The museum's collection and exhibition strategy aim to present a narrative of Turkish art that is both multicultural and authentic, highlighting the synthesis of Eastern traditions, such as the influence of Anatolian and Islamic culture in geometric and lyrical abstraction, with Western artistic movements like social realism and expressionism. The museum's collection includes significant works such as No. 5 (2011) by Turkish painter Kemal Önsoy.

==Exhibited artists==
The Istanbul Modern is predominantly a gallery devoted to Turkish art since the latter half of the 20th century, although it does also include a few older works. Turkish art from its earliest days until the 20th century can be seen in the nearby Istanbul State Art and Sculpture Museum.

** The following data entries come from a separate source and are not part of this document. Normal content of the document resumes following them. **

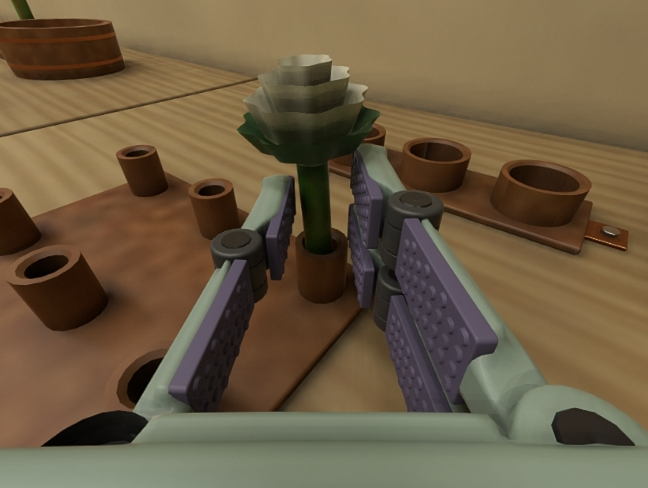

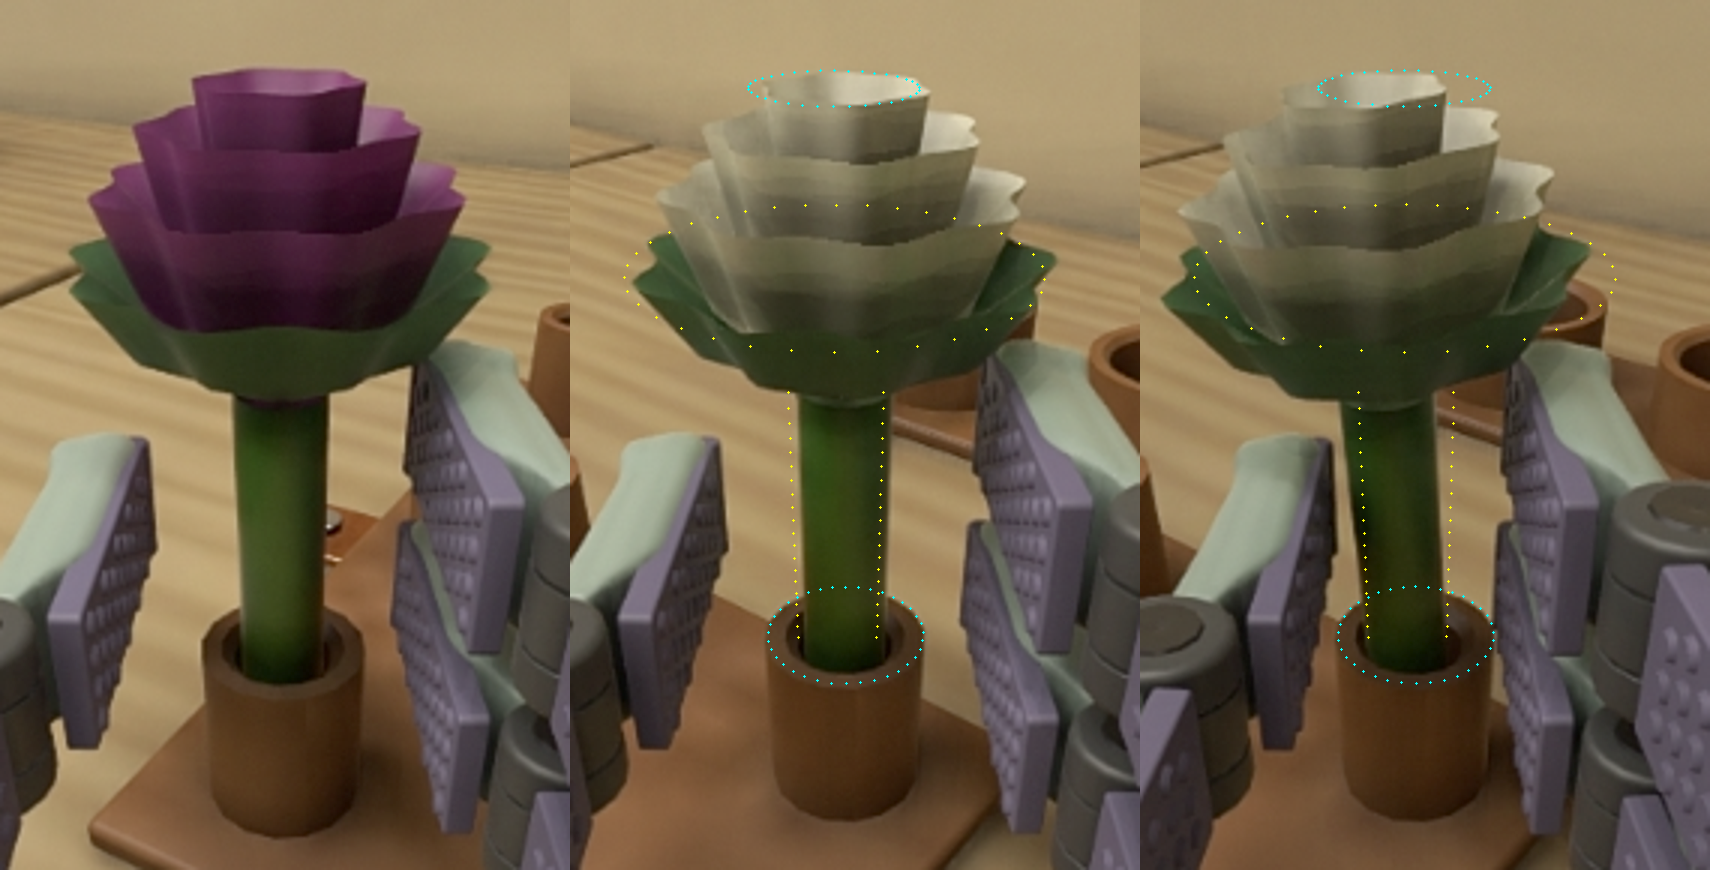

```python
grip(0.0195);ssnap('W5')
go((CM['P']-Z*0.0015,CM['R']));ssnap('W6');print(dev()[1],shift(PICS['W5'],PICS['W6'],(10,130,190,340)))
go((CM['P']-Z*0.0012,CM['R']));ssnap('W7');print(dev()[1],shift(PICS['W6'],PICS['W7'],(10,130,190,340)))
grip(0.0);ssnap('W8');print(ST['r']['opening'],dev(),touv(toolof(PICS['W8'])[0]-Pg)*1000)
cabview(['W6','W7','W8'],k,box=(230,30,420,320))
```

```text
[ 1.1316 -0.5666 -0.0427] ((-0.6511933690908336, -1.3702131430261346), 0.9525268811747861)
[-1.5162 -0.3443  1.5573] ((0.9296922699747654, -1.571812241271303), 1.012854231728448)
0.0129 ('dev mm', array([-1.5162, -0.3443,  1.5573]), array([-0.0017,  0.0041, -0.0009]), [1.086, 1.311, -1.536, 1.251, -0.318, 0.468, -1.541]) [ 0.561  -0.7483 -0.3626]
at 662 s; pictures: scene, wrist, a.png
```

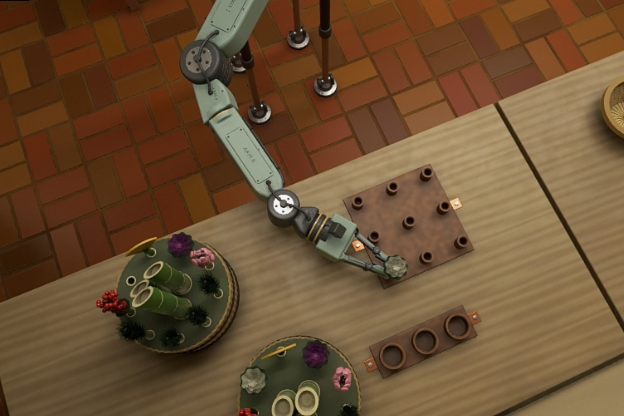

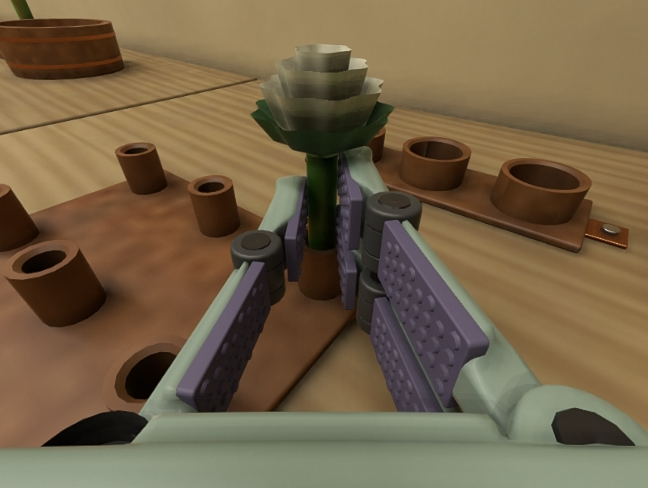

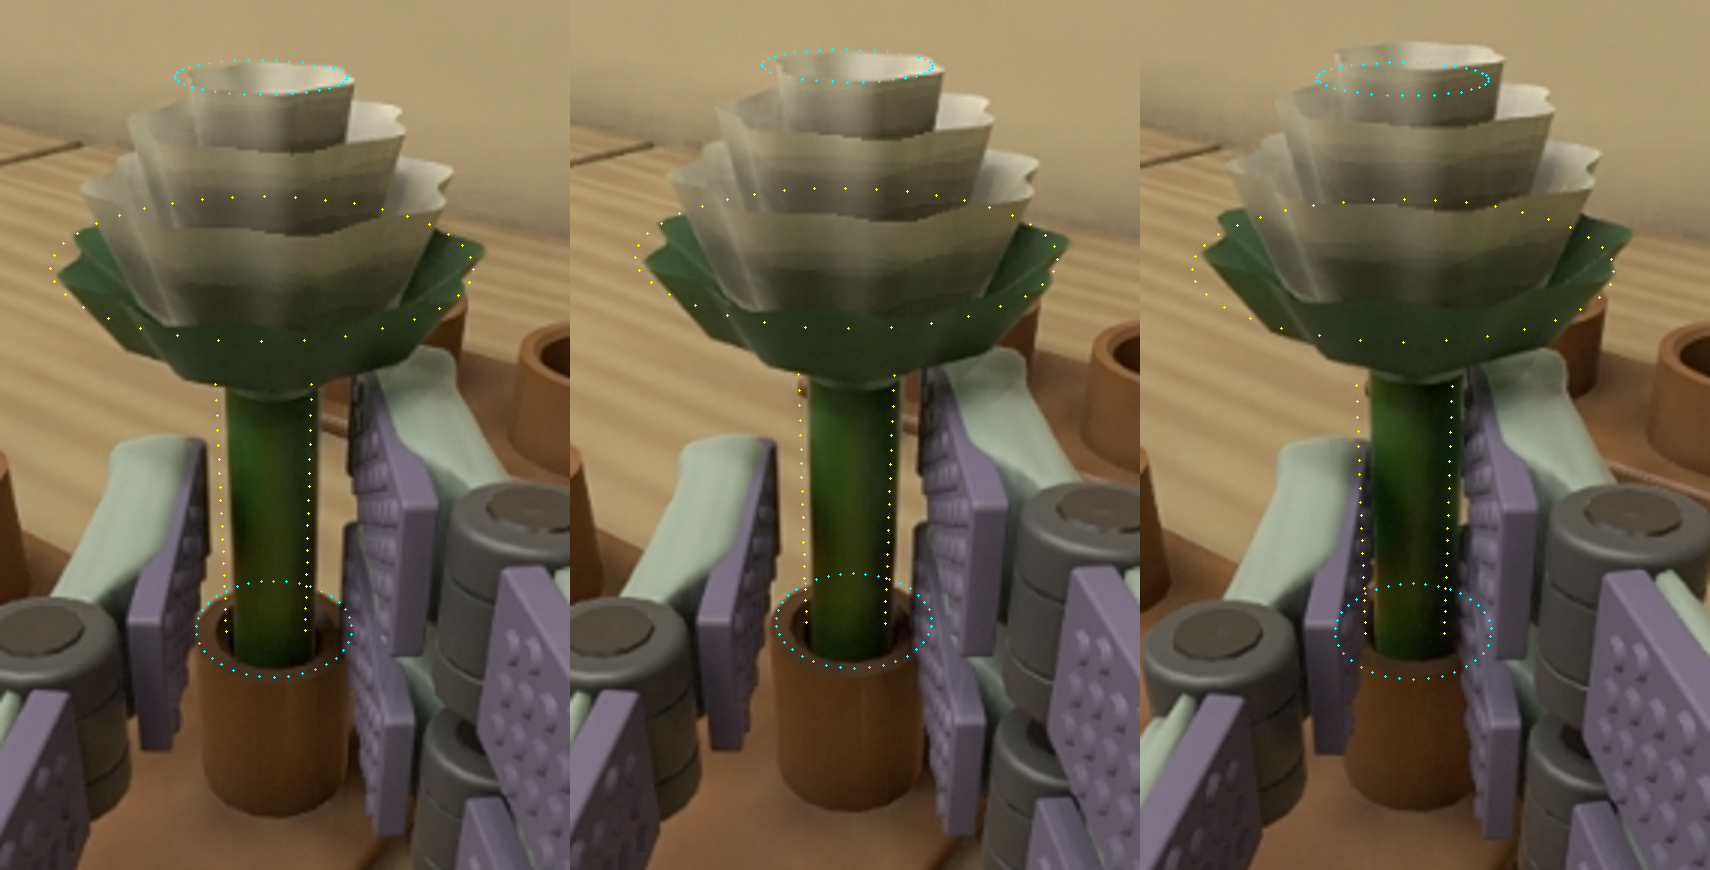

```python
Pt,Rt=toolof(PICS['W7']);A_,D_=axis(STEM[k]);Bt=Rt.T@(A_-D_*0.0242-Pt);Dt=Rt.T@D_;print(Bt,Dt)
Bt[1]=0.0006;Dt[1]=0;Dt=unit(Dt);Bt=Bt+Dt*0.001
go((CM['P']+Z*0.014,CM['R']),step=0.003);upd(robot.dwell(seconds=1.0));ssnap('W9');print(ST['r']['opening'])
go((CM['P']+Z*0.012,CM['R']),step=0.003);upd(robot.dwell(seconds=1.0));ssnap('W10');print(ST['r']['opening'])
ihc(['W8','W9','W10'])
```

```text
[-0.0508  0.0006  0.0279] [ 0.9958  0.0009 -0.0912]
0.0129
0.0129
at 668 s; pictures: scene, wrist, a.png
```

Major Turkish artists whose work can be seen at the Istanbul Modern include the following:
- Fahrelnissa Zeid
- Erol Akyavaş
- Nuri İyem
- Nejad Devrim
- Adnan Çoker
- Bedri Rami Eyüböglu
- Tayfun Erdoğmuş
- Semiha Berksoy
- Bedri Baykam
- Selma Gurbüz
- Yıldız Moran

Istanbul Modern also includes the work of a few international contemporary artists. Runner (2017), a white sculpture by Tony Cragg, greets visitors in front of the entrance.

==Controversy==
In 2011, eight prominent artists pulled their work in response to claims the museum had rejected a piece by David “Bubi” Hayon for a charity auction. The work was a large seat with a bedpan in the middle, said to be a non-political criticism of the concept of museums.